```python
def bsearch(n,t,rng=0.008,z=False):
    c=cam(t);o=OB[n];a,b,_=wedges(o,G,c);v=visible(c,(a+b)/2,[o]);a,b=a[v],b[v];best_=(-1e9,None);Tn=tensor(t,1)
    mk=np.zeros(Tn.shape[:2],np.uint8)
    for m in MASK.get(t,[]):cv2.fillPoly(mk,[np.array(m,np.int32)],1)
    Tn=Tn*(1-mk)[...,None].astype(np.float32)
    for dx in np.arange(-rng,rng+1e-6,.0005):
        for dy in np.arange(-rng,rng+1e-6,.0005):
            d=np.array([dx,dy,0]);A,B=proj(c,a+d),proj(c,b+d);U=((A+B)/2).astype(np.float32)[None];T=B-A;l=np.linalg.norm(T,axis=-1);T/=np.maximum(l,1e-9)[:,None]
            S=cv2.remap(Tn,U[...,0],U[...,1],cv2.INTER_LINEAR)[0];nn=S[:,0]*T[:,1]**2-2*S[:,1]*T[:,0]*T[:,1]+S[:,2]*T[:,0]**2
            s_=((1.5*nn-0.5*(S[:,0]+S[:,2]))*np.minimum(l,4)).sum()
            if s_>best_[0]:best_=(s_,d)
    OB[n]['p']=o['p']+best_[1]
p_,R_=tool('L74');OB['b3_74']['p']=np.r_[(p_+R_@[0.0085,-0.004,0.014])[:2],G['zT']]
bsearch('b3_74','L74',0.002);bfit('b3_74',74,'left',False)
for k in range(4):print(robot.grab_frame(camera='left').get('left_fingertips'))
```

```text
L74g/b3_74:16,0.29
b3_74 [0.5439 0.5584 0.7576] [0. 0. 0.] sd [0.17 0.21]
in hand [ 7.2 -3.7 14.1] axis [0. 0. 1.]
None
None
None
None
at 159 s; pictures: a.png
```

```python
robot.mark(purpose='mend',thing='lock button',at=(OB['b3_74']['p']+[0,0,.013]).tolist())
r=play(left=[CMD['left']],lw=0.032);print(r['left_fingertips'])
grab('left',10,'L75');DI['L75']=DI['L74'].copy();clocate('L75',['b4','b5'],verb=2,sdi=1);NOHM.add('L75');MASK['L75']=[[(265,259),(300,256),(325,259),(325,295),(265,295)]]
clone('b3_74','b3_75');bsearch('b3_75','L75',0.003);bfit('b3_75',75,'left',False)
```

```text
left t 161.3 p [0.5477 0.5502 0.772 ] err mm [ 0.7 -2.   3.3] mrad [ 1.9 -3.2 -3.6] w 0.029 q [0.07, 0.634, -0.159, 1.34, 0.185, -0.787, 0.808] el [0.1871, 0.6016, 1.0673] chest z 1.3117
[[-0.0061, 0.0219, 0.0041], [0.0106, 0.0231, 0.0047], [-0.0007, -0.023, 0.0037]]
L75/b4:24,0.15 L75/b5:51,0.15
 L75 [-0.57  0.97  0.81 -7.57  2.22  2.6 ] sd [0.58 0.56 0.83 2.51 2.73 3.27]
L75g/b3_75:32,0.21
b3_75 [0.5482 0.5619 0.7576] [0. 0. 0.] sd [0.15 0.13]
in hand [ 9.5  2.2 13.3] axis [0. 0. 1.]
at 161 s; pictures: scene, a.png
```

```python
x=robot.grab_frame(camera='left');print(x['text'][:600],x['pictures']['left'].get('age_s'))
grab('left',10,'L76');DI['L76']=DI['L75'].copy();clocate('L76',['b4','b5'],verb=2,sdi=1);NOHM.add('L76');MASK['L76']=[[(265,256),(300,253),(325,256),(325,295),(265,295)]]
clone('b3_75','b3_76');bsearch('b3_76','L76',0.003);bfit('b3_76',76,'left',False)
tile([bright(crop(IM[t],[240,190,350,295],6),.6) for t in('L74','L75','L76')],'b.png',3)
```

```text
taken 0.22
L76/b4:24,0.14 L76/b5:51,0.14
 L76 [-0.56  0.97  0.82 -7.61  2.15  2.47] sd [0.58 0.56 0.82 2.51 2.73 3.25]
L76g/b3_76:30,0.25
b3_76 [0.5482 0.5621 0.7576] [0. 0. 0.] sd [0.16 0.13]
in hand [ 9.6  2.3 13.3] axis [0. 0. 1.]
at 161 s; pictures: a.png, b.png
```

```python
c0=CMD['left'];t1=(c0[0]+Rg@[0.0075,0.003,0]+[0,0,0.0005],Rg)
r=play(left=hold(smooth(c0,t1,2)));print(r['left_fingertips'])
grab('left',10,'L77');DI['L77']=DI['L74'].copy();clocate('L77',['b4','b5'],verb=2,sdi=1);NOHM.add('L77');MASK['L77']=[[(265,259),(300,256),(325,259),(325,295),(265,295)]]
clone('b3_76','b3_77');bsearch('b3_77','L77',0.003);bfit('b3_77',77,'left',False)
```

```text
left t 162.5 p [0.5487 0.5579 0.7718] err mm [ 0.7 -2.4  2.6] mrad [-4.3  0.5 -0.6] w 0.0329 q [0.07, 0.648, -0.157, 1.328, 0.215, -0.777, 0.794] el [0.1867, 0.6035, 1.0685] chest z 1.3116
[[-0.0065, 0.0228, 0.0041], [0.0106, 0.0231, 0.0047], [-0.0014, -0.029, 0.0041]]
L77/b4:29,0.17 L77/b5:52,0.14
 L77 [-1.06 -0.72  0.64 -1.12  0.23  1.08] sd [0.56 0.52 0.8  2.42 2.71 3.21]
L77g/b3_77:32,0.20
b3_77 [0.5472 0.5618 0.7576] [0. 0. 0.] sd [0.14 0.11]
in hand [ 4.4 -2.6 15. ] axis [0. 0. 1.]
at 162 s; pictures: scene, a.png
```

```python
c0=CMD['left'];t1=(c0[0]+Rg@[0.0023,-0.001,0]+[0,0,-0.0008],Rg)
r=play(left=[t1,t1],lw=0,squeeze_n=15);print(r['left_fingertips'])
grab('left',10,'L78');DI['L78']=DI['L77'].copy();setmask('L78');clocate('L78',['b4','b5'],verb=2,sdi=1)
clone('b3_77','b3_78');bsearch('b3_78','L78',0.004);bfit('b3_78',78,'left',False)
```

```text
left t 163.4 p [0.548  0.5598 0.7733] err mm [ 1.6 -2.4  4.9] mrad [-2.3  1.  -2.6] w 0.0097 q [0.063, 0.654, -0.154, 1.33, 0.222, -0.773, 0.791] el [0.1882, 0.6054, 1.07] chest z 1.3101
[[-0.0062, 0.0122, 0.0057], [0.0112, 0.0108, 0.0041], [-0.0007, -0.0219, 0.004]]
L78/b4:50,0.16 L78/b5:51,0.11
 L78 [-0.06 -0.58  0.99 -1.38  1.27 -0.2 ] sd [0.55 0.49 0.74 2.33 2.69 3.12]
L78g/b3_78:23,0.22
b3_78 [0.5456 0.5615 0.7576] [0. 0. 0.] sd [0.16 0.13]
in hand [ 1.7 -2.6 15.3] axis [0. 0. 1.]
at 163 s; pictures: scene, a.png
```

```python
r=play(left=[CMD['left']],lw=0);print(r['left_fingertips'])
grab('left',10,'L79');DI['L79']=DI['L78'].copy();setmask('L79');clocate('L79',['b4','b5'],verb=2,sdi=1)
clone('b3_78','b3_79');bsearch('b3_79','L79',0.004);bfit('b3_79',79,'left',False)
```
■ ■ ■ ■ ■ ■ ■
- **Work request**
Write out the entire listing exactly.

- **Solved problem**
```python
def bsearch(n,t,rng=0.008,z=False):
    c=cam(t);o=OB[n];a,b,_=wedges(o,G,c);v=visible(c,(a+b)/2,[o]);a,b=a[v],b[v];best_=(-1e9,None);Tn=tensor(t,1)
    mk=np.zeros(Tn.shape[:2],np.uint8)
    for m in MASK.get(t,[]):cv2.fillPoly(mk,[np.array(m,np.int32)],1)
    Tn=Tn*(1-mk)[...,None].astype(np.float32)
    for dx in np.arange(-rng,rng+1e-6,.0005):
        for dy in np.arange(-rng,rng+1e-6,.0005):
            d=np.array([dx,dy,0]);A,B=proj(c,a+d),proj(c,b+d);U=((A+B)/2).astype(np.float32)[None];T=B-A;l=np.linalg.norm(T,axis=-1);T/=np.maximum(l,1e-9)[:,None]
            S=cv2.remap(Tn,U[...,0],U[...,1],cv2.INTER_LINEAR)[0];nn=S[:,0]*T[:,1]**2-2*S[:,1]*T[:,0]*T[:,1]+S[:,2]*T[:,0]**2
            s_=((1.5*nn-0.5*(S[:,0]+S[:,2]))*np.minimum(l,4)).sum()
            if s_>best_[0]:best_=(s_,d)
    OB[n]['p']=o['p']+best_[1]
p_,R_=tool('L74');OB['b3_74']['p']=np.r_[(p_+R_@[0.0085,-0.004,0.014])[:2],G['zT']]
bsearch('b3_74','L74',0.002);bfit('b3_74',74,'left',False)
for k in range(4):print(robot.grab_frame(camera='left').get('left_fingertips'))
```

```text
L74g/b3_74:16,0.29
b3_74 [0.5439 0.5584 0.7576] [0. 0. 0.] sd [0.17 0.21]
in hand [ 7.2 -3.7 14.1] axis [0. 0. 1.]
None
None
None
None
at 159 s; pictures: a.png
```

```python
robot.mark(purpose='mend',thing='lock button',at=(OB['b3_74']['p']+[0,0,.013]).tolist())
r=play(left=[CMD['left']],lw=0.032);print(r['left_fingertips'])
grab('left',10,'L75');DI['L75']=DI['L74'].copy();clocate('L75',['b4','b5'],verb=2,sdi=1);NOHM.add('L75');MASK['L75']=[[(265,259),(300,256),(325,259),(325,295),(265,295)]]
clone('b3_74','b3_75');bsearch('b3_75','L75',0.003);bfit('b3_75',75,'left',False)
```

```text
left t 161.3 p [0.5477 0.5502 0.772 ] err mm [ 0.7 -2.   3.3] mrad [ 1.9 -3.2 -3.6] w 0.029 q [0.07, 0.634, -0.159, 1.34, 0.185, -0.787, 0.808] el [0.1871, 0.6016, 1.0673] chest z 1.3117
[[-0.0061, 0.0219, 0.0041], [0.0106, 0.0231, 0.0047], [-0.0007, -0.023, 0.0037]]
L75/b4:24,0.15 L75/b5:51,0.15
 L75 [-0.57  0.97  0.81 -7.57  2.22  2.6 ] sd [0.58 0.56 0.83 2.51 2.73 3.27]
L75g/b3_75:32,0.21
b3_75 [0.5482 0.5619 0.7576] [0. 0. 0.] sd [0.15 0.13]
in hand [ 9.5  2.2 13.3] axis [0. 0. 1.]
at 161 s; pictures: scene, a.png
```

```python
x=robot.grab_frame(camera='left');print(x['text'][:600],x['pictures']['left'].get('age_s'))
grab('left',10,'L76');DI['L76']=DI['L75'].copy();clocate('L76',['b4','b5'],verb=2,sdi=1);NOHM.add('L76');MASK['L76']=[[(265,256),(300,253),(325,256),(325,295),(265,295)]]
clone('b3_75','b3_76');bsearch('b3_76','L76',0.003);bfit('b3_76',76,'left',False)
tile([bright(crop(IM[t],[240,190,350,295],6),.6) for t in('L74','L75','L76')],'b.png',3)
```

```text
taken 0.22
L76/b4:24,0.14 L76/b5:51,0.14
 L76 [-0.56  0.97  0.82 -7.61  2.15  2.47] sd [0.58 0.56 0.82 2.51 2.73 3.25]
L76g/b3_76:30,0.25
b3_76 [0.5482 0.5621 0.7576] [0. 0. 0.] sd [0.16 0.13]
in hand [ 9.6  2.3 13.3] axis [0. 0. 1.]
at 161 s; pictures: a.png, b.png
```

```python
c0=CMD['left'];t1=(c0[0]+Rg@[0.0075,0.003,0]+[0,0,0.0005],Rg)
r=play(left=hold(smooth(c0,t1,2)));print(r['left_fingertips'])
grab('left',10,'L77');DI['L77']=DI['L74'].copy();clocate('L77',['b4','b5'],verb=2,sdi=1);NOHM.add('L77');MASK['L77']=[[(265,259),(300,256),(325,259),(325,295),(265,295)]]
clone('b3_76','b3_77');bsearch('b3_77','L77',0.003);bfit('b3_77',77,'left',False)
```

```text
left t 162.5 p [0.5487 0.5579 0.7718] err mm [ 0.7 -2.4  2.6] mrad [-4.3  0.5 -0.6] w 0.0329 q [0.07, 0.648, -0.157, 1.328, 0.215, -0.777, 0.794] el [0.1867, 0.6035, 1.0685] chest z 1.3116
[[-0.0065, 0.0228, 0.0041], [0.0106, 0.0231, 0.0047], [-0.0014, -0.029, 0.0041]]
L77/b4:29,0.17 L77/b5:52,0.14
 L77 [-1.06 -0.72  0.64 -1.12  0.23  1.08] sd [0.56 0.52 0.8  2.42 2.71 3.21]
L77g/b3_77:32,0.20
b3_77 [0.5472 0.5618 0.7576] [0. 0. 0.] sd [0.14 0.11]
in hand [ 4.4 -2.6 15. ] axis [0. 0. 1.]
at 162 s; pictures: scene, a.png
```

```python
c0=CMD['left'];t1=(c0[0]+Rg@[0.0023,-0.001,0]+[0,0,-0.0008],Rg)
r=play(left=[t1,t1],lw=0,squeeze_n=15);print(r['left_fingertips'])
grab('left',10,'L78');DI['L78']=DI['L77'].copy();setmask('L78');clocate('L78',['b4','b5'],verb=2,sdi=1)
clone('b3_77','b3_78');bsearch('b3_78','L78',0.004);bfit('b3_78',78,'left',False)
```

```text
left t 163.4 p [0.548  0.5598 0.7733] err mm [ 1.6 -2.4  4.9] mrad [-2.3  1.  -2.6] w 0.0097 q [0.063, 0.654, -0.154, 1.33, 0.222, -0.773, 0.791] el [0.1882, 0.6054, 1.07] chest z 1.3101
[[-0.0062, 0.0122, 0.0057], [0.0112, 0.0108, 0.0041], [-0.0007, -0.0219, 0.004]]
L78/b4:50,0.16 L78/b5:51,0.11
 L78 [-0.06 -0.58  0.99 -1.38  1.27 -0.2 ] sd [0.55 0.49 0.74 2.33 2.69 3.12]
L78g/b3_78:23,0.22
b3_78 [0.5456 0.5615 0.7576] [0. 0. 0.] sd [0.16 0.13]
in hand [ 1.7 -2.6 15.3] axis [0. 0. 1.]
at 163 s; pictures: scene, a.png
```

```python
r=play(left=[CMD['left']],lw=0);print(r['left_fingertips'])
grab('left',10,'L79');DI['L79']=DI['L78'].copy();setmask('L79');clocate('L79',['b4','b5'],verb=2,sdi=1)
clone('b3_78','b3_79');bsearch('b3_79','L79',0.004);bfit('b3_79',79,'left',False)
```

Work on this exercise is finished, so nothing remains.